The induction of the Kerala girls and their Muslim bridegrooms into the outlawed ISIS is, of course, another matter. That is truly sinful. If that wicked angle is not present, love between man and woman should not be interfered with only on the ground that they belong to different religions.
Talking of Kerala, AK Antony, a former Congress Chief Minister who later became the Defence Minister, has a son who joined the BJP and is fighting the Lok Sabha elections on the saffron party’s ticket. Antony was known for his uprightness and integrity. He publicly announced that he wished for his son’s defeat. In a country where politics has become a family profession and where tickets are sought by politicians for their sons or daughters, a father disowning his son is a rare occurrence. But Antony is made of a different timber.
Our Prime Minister makes statements against his opponents every day, sometimes more than once or even twice a day. Usually, he accuses them and their parties of corruption. They, in turn, accuse the BJP of the same evil. Here, the party in power is in the driver’s seat. It can make it extremely difficult for Opposition parties to collect funds for fighting elections. The BJP is using its pole position quite liberally in its quest for a third term.
But the PM has now stepped beyond corruption to territory on which, by law, he is not allowed to enter. Any reference to religion is out of bounds during electioneering. Oblique references are deftly made by politicians like Modi. He castigated the Congress for its absence from the inauguration of the Ram Mandir in Ayodhya.
That was clever of him. He knew in his heart of hearts that by inaugurating the temple himself and not getting it done by the Shankaracharyas, he would effectively ensure that the Congress and some other opponents would stay away. And ‘stay away’ is what they did. That gave Modi the opportunity to castigate them on a matter that would resonate with the Hindu masses.
Last week, Modi thought of another stick to beat his opponents with. He pounced on a video foolishly put out by Lalu Yadav’s son Tejashwi, showing him and his father cooking meat in the family kitchen in Patna. Watching the culinary skills of the father-son duo was none other than Modi’s ‘bete noire’, Rahul Gandhi! That was enough to get the mind tick faster.
Modi lambasted the trio for eating ‘non-vegetarian’ food during the holy month of Sawan, when pious Hindus abjure meat, fish and eggs. He obviously calculated that the pious Hindu voter would veer to his camp, forgetting that that vote was already his for the picking. Modi’s disgust with meat-eaters will reverberate with the people of Gujarat. There is a preponderance of vegetarians in Modi’s home state, where the majority of the people do not eat meat or fish. In my ancestral state of Goa, the local Saraswat Brahmins are avid fish-eaters like the Brahmins of Bengal.

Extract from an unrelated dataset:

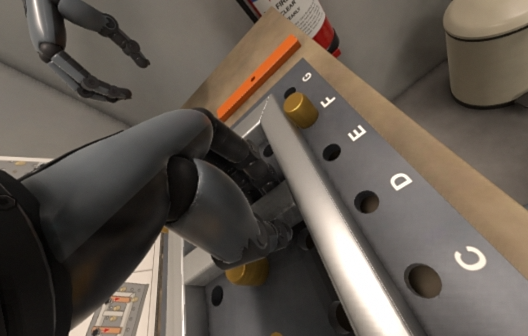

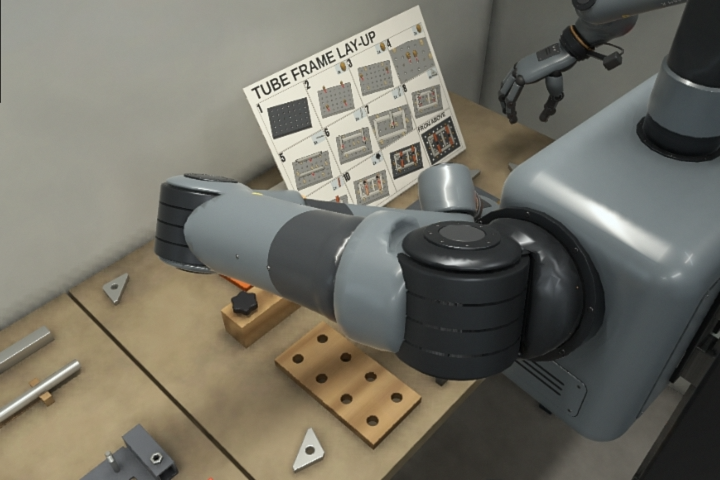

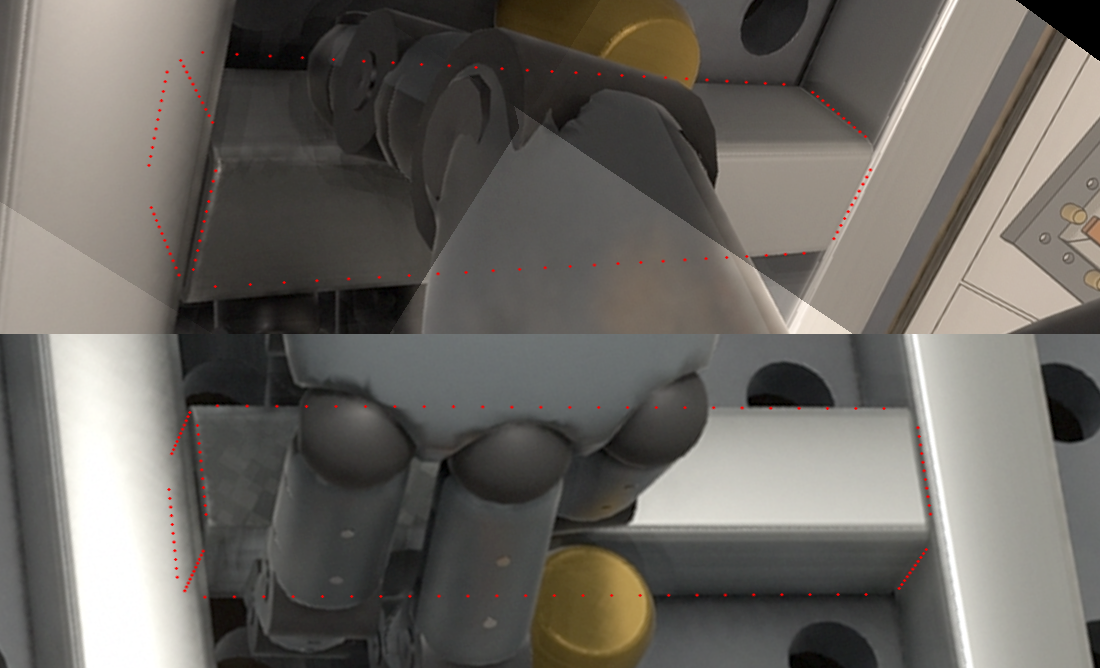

Modi should stick to the charge of corruption, which is his constant refrain against his opponents. The people believe that charge to be true. Similarly, when the Opposition hurls that same charge at the BJP, the common man believes that, too, to be true since there has been no respite in the last decade from the daily demands made by government and municipal employees for ‘speed money’.